Wee Tam and The Big Huge

Wee Tam and the Big Huge is the fourth album by the Incredible String Band, released in Europe as both a double LP and separate single LPs in November 1968. In the US, however, the two discs were released separately as Wee Tam and The Big Huge.

The album is considered by many to be, along with its predecessor The Hangman's Beautiful Daughter, the best work the band ever produced. Consisting of a very varied selection of songs by Robin Williamson and Mike Heron, with intriguing and poetic lyrics, the album is rich with eclectic and adept instrumentation and arrangements. Around 15 instruments are featured, played mainly by the two band members Williamson and Heron but also, in supporting roles, on a few tracks by Rose Simpson and Licorice McKechnie.

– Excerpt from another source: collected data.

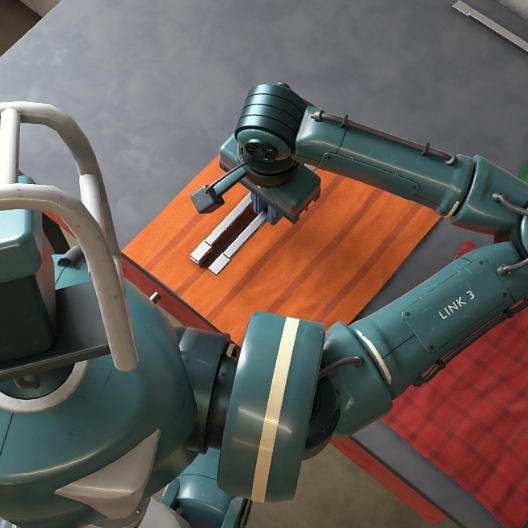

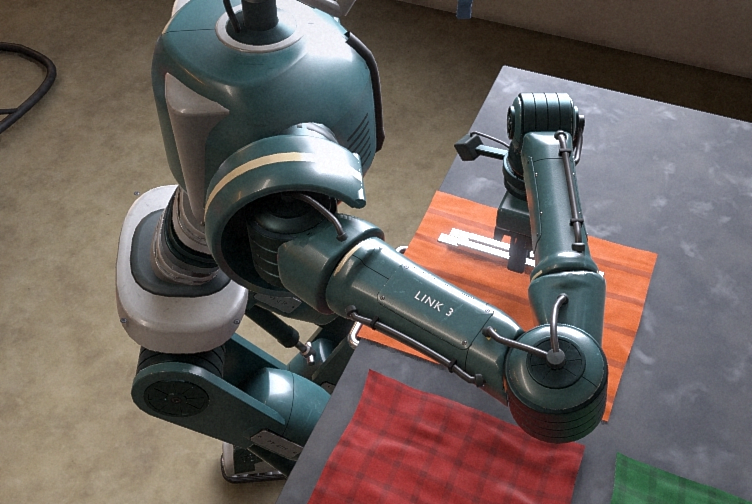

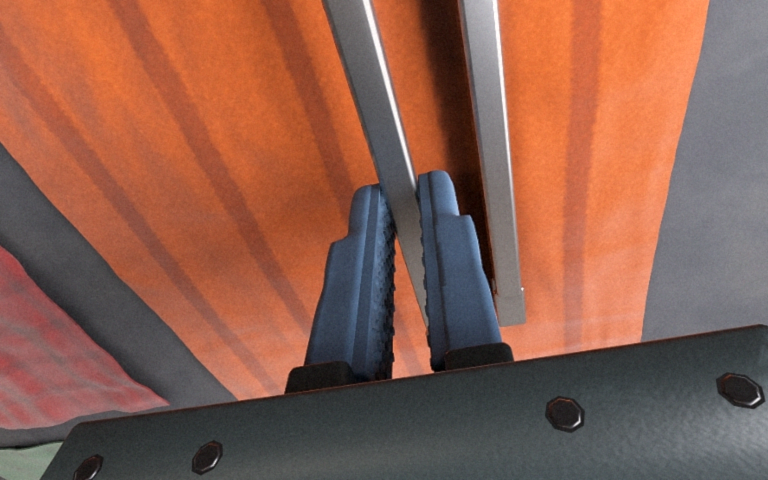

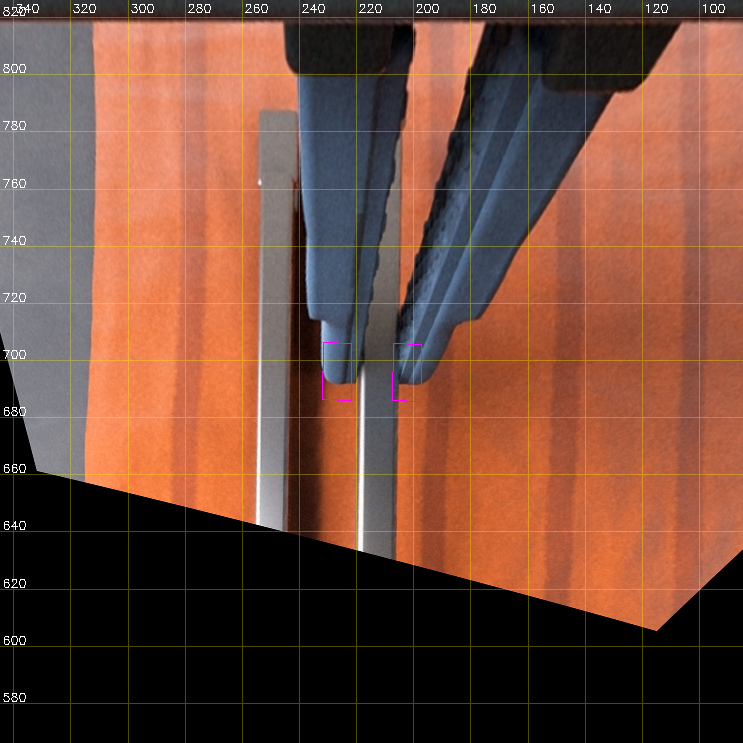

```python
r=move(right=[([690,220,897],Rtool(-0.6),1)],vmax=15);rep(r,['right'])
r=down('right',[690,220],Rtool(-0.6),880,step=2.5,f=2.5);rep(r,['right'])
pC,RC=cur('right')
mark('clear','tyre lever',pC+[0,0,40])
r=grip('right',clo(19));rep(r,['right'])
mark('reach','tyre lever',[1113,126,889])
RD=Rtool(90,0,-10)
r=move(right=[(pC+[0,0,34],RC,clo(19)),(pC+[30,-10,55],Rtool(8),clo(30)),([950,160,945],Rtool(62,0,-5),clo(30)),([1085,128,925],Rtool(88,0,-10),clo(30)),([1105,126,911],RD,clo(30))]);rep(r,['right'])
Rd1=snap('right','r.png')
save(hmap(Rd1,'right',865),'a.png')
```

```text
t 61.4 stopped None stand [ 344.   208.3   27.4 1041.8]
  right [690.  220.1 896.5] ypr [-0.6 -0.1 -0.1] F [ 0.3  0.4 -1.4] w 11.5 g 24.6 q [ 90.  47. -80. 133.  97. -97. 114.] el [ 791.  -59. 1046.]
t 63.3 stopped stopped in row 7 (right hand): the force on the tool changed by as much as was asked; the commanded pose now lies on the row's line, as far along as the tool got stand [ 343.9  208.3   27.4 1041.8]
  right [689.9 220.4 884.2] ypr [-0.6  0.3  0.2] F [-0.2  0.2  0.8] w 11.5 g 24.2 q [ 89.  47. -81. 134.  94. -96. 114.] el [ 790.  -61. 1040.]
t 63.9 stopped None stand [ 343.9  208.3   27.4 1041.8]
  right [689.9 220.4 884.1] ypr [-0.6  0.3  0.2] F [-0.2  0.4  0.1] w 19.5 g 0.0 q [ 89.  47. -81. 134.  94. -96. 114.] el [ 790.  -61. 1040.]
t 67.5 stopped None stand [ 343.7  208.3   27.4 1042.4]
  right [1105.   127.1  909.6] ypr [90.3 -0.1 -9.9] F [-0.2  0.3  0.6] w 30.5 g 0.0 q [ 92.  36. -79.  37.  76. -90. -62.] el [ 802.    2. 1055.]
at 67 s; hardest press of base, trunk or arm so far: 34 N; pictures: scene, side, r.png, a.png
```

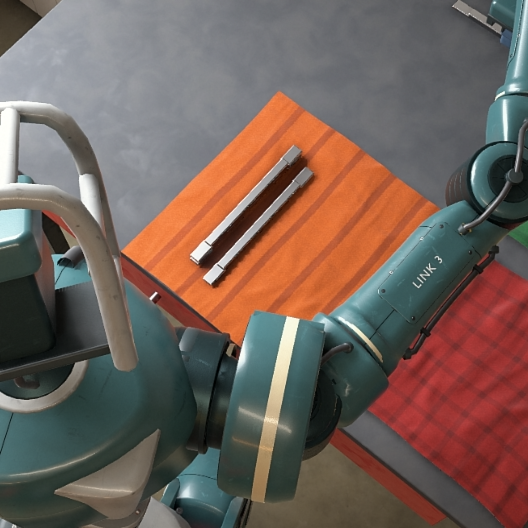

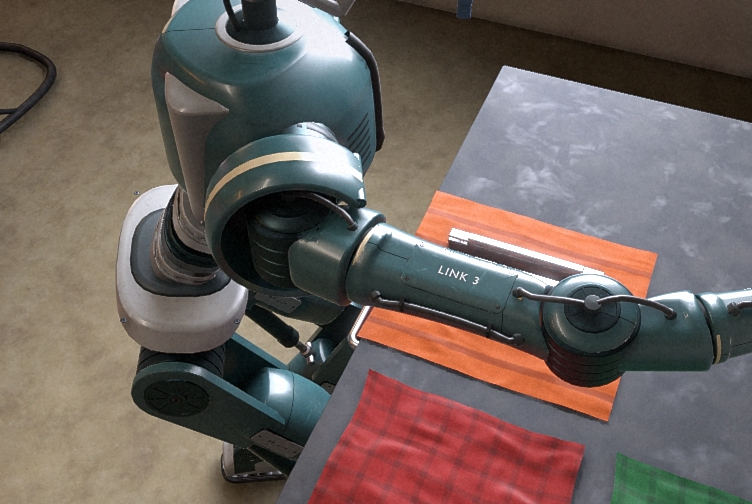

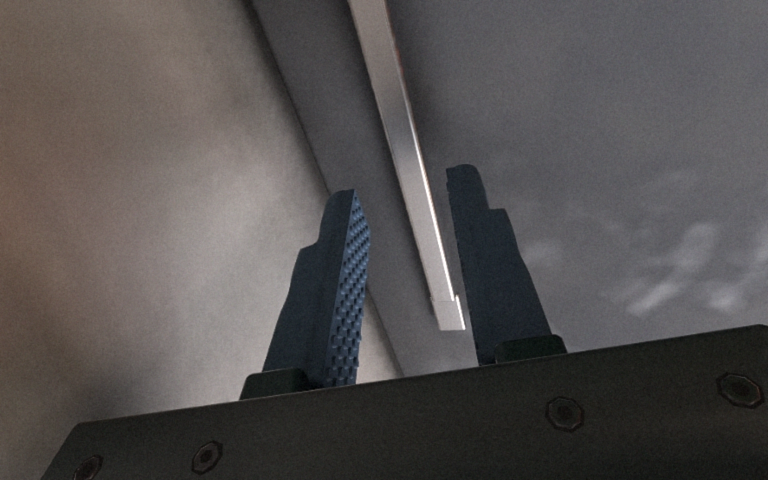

Williamson explained the title as follows:- "I saw a man with a huge big dog, we knew somebody called Wee Tam, in Edinburgh. It seemed like it was a good idea in terms of one person looking up at the stars - Wee Tam and the Big Huge, just like the vastness of the universe."

Read more about Wee Tam And The Big Huge:  Background, Personnel

Famous quotes containing the words wee, tam, big and/or huge:

    Four and twenty at her back
    And they were a’ clad out in green;
    Tho the King of Scotland had been there
    The warst o’ them might hae been his Queen.

    On we lap and awa we rade
    Till we cam to yon bonny ha’
    Whare the roof was o’ the beaten gold
    And the floor was o’ the cristal a’.
    —Unknown. The Wee Wee Man (l. 21–28)

    O I forbid you, maidens a’
    That wear gowd on your hair,
    To come, or gae by Carterhaugh,
    For young Tom-lin is there.
    —Unknown. Tam Lin (l. 1–4)

    Maybe in the ‘90s or possibly in the next century people will look upon the ‘80s as the age of masturbation, when it was taken to the limit; that might be all that’s going on right now in a big way.
    Bob Dylan [Robert Allen Zimmerman] (b. 1941)

    Here, the churches seemed to shrink away into eroding corners. They seem to have ceased to be essential parts of American life. They no longer give life. It is the huge buildings of commerce and trade which now align the people to attention. These in their massive manner of steel and stone say, Come unto me all ye who labour, and we will give you work.